O artigo segue atual.
Ainda ontem, em sala de aula, discutíamos sobre o tema. Penso que vale
republicar, porque se constitui, esse, temática tormentosa no Direito Penal.
A republicação é
fidedigna, sem qualquer alteração.
O Jornal Zero Hora deste domingo publica matéria sobre o rigorismo que vem
sendo adotado em eventos de trânsito, nos quais resulta morte para a vítima,
praticados por motoristas que dirigem, por exemplo, alcoolizados, ou
em excesso de velocidade.
Tem sido comum que nesses fatos a justiça penal busque a
responsabilidade dos motoristas por crime doloso eventual, hipótese legal na
qual o agente, mesmo sem desejar diretamente o resultado, assume o risco de
produzi-lo, aceitando a conseqüência como possível e provável, desleixando-se,
inclusive, quanto a ela.
A reportagem levada à efeito pelo jornal informa sobre casos
recentes em que motoristas foram condenados por essa modalidade delituosa –
homicídio doloso eventual – que não está prevista no Código de Trânsito
Brasileiro, mas integra a relação de delitos do Código Penal e cuja punição é
mais severa e rigorosa do que aquela dispensada pelo CTB, no que respeita aos
crimes culposos na direção de veículo automotor.

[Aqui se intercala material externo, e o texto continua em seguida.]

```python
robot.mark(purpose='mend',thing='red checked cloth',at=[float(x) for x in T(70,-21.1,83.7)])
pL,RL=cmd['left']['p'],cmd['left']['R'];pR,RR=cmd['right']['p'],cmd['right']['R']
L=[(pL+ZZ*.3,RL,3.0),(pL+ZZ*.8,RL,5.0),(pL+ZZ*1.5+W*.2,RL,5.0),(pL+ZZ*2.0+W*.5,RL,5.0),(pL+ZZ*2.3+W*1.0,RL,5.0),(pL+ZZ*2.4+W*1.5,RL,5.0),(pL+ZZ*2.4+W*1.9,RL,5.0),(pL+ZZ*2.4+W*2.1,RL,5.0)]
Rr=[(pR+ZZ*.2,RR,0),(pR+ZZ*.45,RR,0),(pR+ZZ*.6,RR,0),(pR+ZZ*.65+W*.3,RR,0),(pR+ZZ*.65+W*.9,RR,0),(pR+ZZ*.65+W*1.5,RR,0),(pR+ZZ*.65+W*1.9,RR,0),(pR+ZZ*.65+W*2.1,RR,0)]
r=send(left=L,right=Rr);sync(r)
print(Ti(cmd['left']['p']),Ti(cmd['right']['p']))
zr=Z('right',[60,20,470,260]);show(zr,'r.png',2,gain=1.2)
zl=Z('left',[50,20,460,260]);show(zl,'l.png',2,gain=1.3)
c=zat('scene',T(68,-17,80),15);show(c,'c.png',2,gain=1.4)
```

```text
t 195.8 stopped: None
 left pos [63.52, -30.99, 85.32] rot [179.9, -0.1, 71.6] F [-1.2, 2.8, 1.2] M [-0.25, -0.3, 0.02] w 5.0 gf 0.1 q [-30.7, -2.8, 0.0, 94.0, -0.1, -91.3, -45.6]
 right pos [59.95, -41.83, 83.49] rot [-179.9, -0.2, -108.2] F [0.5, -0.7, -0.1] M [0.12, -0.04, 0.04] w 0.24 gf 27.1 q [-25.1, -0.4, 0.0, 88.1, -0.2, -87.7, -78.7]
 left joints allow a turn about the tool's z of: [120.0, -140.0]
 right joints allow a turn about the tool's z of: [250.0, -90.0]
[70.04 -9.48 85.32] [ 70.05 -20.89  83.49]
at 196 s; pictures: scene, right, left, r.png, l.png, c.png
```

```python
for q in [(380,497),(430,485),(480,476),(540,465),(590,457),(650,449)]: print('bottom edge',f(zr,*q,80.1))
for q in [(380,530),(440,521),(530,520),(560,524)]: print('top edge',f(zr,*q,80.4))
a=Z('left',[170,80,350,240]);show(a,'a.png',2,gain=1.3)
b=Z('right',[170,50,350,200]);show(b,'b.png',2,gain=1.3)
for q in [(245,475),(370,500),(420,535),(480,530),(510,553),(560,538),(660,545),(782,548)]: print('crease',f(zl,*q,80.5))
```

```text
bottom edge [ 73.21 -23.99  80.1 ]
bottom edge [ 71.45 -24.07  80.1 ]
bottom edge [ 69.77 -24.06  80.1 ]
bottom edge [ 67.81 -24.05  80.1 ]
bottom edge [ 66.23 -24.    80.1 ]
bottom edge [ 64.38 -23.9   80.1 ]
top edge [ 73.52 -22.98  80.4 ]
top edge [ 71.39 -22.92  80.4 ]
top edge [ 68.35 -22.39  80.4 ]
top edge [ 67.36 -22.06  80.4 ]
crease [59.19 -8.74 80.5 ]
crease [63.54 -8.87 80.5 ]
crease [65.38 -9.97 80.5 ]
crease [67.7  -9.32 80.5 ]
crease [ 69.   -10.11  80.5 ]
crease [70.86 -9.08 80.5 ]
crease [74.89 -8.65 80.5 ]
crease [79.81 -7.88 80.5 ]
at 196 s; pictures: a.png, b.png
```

Um dos casos recentes mencionados pela reportagem foi
noticiado aqui no Blog, através de texto produzido pela colaboradora Carolina Cunha, e cujo acusado foi defendido pela editora do Blog, que resultou
na condenação, em primeira instância, de um motorista de táxi da cidade de
Jaguarão, a pena de 7 anos e oito meses de reclusão, em regime
semi-aberto.
A adoção desta postura mais rigorosa atende a razões de
política criminal. Ante ao número cada vez mais expressivo de eventos lesivos
no trânsito – ora causados pela simples imprudência, ora provocados pela
ingestão de bebida alcoólica ou pelo excesso de velocidade – há compreensão de
que o aumento na responsabilidade penal possa dar exemplo, ou conter, ou frear
essas práticas. Há, inclusive, quem sustente ter havido, nesse novo
tratamento, avanço, e que essas punições severas de destinam a servir de
exemplo.
Autoridades judiciárias entrevistadas pelo Jornal Zero Hora
expressaram opiniões nesse sentido. Ouvidos promotores, juízes e, inclusive, um
ministro do STJ, todos foram mais ou menos unânimes em fazer certa propaganda
quanto ao útil ou produtivo nessa nova tendência da justiça penal.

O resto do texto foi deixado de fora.